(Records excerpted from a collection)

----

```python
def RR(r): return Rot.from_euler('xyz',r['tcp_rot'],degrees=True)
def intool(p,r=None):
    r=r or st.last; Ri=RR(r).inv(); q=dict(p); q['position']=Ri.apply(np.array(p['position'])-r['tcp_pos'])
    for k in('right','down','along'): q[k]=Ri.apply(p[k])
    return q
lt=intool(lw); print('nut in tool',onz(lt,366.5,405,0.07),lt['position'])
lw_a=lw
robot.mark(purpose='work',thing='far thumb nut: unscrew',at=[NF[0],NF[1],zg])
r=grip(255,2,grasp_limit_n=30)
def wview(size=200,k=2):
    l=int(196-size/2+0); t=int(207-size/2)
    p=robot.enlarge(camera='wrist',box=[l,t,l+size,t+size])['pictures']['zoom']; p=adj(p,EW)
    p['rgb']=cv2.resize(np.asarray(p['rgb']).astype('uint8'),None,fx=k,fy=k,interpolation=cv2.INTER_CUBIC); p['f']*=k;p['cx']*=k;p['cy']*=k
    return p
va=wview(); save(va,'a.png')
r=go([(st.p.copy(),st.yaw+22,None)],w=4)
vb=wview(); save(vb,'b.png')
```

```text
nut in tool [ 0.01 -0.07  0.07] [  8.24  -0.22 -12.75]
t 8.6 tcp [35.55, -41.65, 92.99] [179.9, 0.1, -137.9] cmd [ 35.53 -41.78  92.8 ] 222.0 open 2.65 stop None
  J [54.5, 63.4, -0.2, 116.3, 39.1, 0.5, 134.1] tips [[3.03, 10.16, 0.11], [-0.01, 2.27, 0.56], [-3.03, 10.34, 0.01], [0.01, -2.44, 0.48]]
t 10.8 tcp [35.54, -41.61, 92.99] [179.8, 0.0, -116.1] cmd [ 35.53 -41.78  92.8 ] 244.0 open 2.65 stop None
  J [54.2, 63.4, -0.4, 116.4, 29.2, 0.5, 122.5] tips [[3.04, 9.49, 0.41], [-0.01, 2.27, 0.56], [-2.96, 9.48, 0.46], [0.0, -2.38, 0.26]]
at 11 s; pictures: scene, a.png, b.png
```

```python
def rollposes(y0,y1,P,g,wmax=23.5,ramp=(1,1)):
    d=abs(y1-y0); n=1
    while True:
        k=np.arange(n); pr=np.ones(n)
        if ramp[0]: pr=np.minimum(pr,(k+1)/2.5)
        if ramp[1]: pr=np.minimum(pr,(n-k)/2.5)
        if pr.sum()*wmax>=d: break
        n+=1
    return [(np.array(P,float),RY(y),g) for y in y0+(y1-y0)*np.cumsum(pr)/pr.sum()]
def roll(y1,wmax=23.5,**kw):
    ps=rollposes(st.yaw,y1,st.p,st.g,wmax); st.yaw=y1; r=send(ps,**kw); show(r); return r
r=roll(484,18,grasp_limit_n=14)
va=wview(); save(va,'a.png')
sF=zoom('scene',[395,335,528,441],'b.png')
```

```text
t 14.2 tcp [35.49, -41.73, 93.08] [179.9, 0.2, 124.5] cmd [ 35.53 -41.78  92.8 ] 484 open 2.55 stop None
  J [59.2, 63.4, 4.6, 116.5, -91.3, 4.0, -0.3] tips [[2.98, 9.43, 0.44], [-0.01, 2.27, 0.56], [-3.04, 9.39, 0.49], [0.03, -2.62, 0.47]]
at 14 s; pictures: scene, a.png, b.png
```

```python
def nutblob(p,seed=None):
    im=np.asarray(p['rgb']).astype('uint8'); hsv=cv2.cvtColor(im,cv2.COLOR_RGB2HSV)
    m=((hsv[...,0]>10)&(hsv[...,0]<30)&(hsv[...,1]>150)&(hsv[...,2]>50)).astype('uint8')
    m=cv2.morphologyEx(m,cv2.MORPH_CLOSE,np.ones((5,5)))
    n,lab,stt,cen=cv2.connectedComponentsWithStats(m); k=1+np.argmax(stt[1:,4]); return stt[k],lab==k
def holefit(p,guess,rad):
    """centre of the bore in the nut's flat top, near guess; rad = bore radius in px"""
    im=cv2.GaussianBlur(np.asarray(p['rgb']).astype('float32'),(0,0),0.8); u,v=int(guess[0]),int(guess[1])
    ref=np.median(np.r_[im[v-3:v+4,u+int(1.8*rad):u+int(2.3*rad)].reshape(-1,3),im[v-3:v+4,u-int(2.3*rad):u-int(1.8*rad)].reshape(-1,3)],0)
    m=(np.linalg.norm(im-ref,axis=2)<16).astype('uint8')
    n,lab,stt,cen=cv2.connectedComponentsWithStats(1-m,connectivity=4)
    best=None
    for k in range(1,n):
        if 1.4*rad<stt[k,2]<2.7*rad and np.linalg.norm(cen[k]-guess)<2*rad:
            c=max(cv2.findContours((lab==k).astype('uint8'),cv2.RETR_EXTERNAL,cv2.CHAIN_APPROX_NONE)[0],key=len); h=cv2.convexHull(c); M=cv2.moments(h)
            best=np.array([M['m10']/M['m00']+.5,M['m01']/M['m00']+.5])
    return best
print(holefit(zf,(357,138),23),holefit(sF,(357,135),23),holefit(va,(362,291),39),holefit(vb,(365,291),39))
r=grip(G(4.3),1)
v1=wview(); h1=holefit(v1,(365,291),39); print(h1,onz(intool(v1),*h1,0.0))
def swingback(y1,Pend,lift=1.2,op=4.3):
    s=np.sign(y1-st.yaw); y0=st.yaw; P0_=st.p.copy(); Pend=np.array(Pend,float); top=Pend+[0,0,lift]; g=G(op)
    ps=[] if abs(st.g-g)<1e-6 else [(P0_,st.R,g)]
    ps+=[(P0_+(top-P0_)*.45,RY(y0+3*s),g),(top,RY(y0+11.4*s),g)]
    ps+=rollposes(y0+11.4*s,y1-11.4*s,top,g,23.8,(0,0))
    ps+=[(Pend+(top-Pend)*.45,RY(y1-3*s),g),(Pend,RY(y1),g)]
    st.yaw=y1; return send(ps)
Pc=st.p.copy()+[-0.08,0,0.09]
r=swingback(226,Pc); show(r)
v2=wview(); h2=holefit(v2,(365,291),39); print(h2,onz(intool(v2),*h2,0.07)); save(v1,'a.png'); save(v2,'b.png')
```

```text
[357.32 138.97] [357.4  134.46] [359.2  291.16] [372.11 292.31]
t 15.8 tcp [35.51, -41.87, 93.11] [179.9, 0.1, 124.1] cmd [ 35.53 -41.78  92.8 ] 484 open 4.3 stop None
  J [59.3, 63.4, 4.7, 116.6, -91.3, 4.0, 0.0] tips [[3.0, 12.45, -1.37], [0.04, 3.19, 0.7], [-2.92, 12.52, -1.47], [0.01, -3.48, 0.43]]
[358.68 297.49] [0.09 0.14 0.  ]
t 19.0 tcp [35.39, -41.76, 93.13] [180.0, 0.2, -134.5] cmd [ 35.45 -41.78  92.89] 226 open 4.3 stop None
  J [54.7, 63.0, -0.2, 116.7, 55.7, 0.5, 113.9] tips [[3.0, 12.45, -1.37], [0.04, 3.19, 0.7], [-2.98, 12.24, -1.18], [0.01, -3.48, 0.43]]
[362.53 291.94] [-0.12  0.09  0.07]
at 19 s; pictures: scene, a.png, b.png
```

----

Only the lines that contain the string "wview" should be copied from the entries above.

def wview(size=200,k=2):
va=wview(); save(va,'a.png')
vb=wview(); save(vb,'b.png')
va=wview(); save(va,'a.png')
v1=wview(); h1=holefit(v1,(365,291),39); print(h1,onz(intool(v1),*h1,0.0))
v2=wview(); h2=holefit(v2,(365,291),39); print(h2,onz(intool(v2),*h2,0.07)); save(v1,'a.png'); save(v2,'b.png')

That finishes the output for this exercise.